Caroline looked tentatively over the rim of the tub at the flat circle of water. Her own face looked back at her, just the same. The slightly uneven widow’s peak beneath the neat white parting of brown hair. The lower lip that seemed always mournful or stern, no matter how sweet the thoughts behind it. Whatever changes this journey had wrought in her, they had not yet broken her surface.

Pleased, she smiled at herself and quickly blushed at the way her face bloomed back at her. Suddenly Caroline did not want to look away. The unexpected sweetness of her own modesty held her captive. This must be the smile that made Charles’s eyes twinkle so when he teased her. She could feel the familiar contours of it, but had never seen the rosy flush, nor the dark ruffle of lowered lashes. No wonder he showed her no mercy.

Now she was too much pleased, and the charm of the reflection faded. Enough of that, then. Caroline rolled up her sleeves and tucked her skirt between her knees. She dipped her fingers into the pannikin for a smear of brown soft soap and began.

First the great bundle of sheets and pillowcases. Her knuckles stung with cold as she plunged the fabric in and out of the water. With the handle of the rake she pried the yards of sopping muslin from the tub and wrung them out inch by inch before starting all over with the rinse water. Then towels, dishcloths, white underthings, and red flannel underthings. Last of all she carried the carpetbags out into the sun and stacked the heap of muddied winter clothes in the grass beside the washtub.

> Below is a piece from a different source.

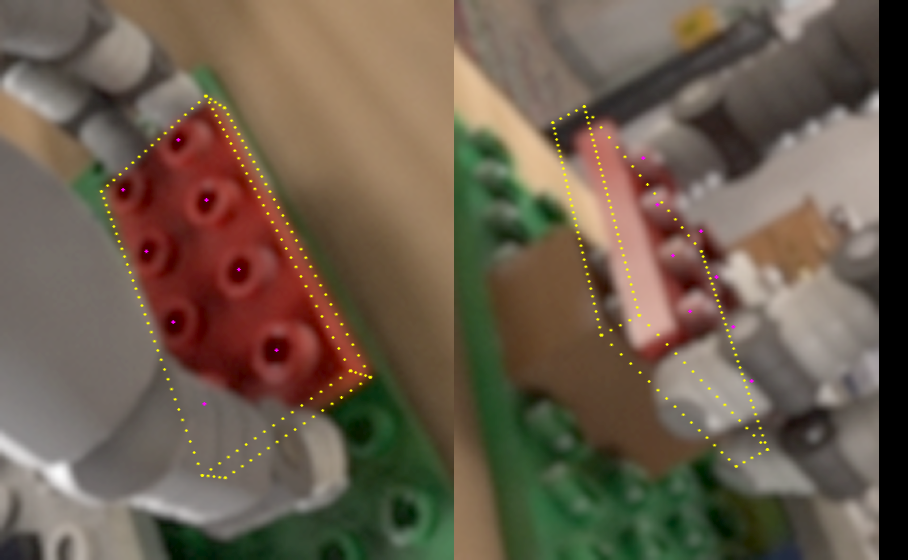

The folded dresses, pants, and shirts were stiff as canvas from weeks of wear. Caroline shook out her own everyday brown flannel and lowered it into the tub. The gray water crept hungrily up the hem, melting the caked dirt away. She threaded her hands deep into pairs of stockings and strummed them over the washboard until the dingy footprints disappeared from their soles.

Sweat ringed her underarms and collar. In her mind she fancied she could sketch the line of every blade of grass pressing into her knees. But never before had Caroline taken such pleasure in a washing. Everything she worked with her hands beneath the water came up softer, brighter, more itself.

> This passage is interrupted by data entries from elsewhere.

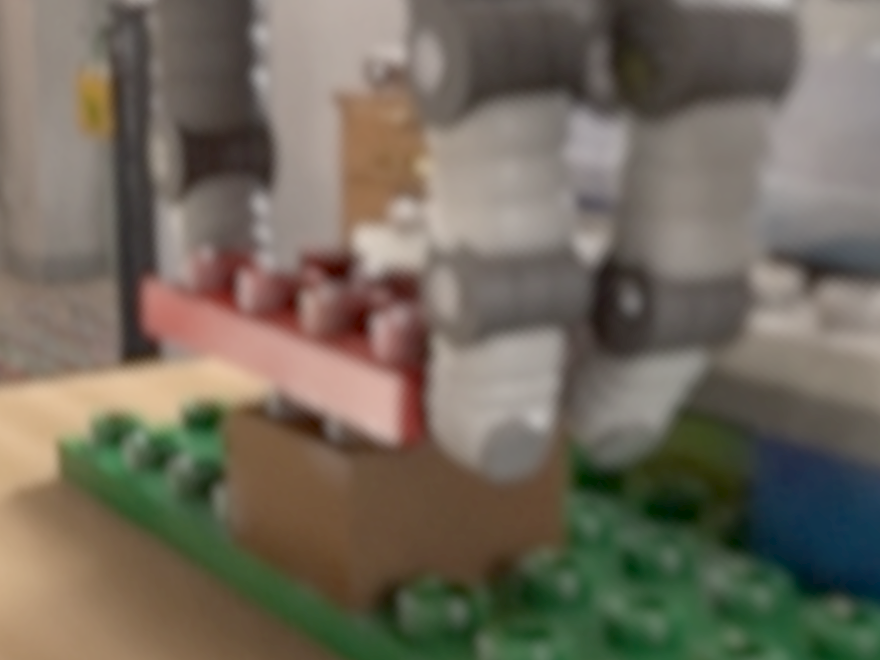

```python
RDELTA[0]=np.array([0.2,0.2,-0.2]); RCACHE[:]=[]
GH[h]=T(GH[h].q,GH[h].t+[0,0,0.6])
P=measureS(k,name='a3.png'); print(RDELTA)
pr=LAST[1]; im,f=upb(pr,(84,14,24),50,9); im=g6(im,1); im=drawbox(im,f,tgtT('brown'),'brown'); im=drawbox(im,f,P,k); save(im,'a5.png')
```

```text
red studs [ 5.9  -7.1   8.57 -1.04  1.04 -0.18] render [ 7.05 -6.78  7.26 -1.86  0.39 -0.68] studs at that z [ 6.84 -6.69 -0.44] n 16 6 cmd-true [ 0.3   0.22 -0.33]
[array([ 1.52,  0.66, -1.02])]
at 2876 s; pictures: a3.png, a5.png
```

She laid the drying clothes out like paper dolls on the grass. Caroline stood back thoughtfully taking in their colors and shapes: Charles in brown and green, herself and Mary in shades of blue, and Laura’s little sprigged calico in just the bold shade of red Caroline longed to wear. Together all of them gently bent the grass, so that Caroline saw the soft imprint of her family on the land.



The image lingered pleasantly in her mind well after the clothes were ironed and folded away. When Charles came whistling home and the girls ran scrambling to meet him, the picture seemed to come alive. They rose out of the grass in a small billow of color and movement—Charles with Laura by the hand, Mary skipping alongside. Caroline smiled. Laura never could get enough of her Pa.

A pang of worry struck her. How might things change for Laura if this next baby were a son? Charles was not a man to play favorites, but there was no mistaking the softness in his eyes when he looked on something he loved. She had seen it kindling inside him these last days, as they drove across the prairie, and now she could hear it in his voice, telling Laura of all the bounty he had seen living in the grass and streams.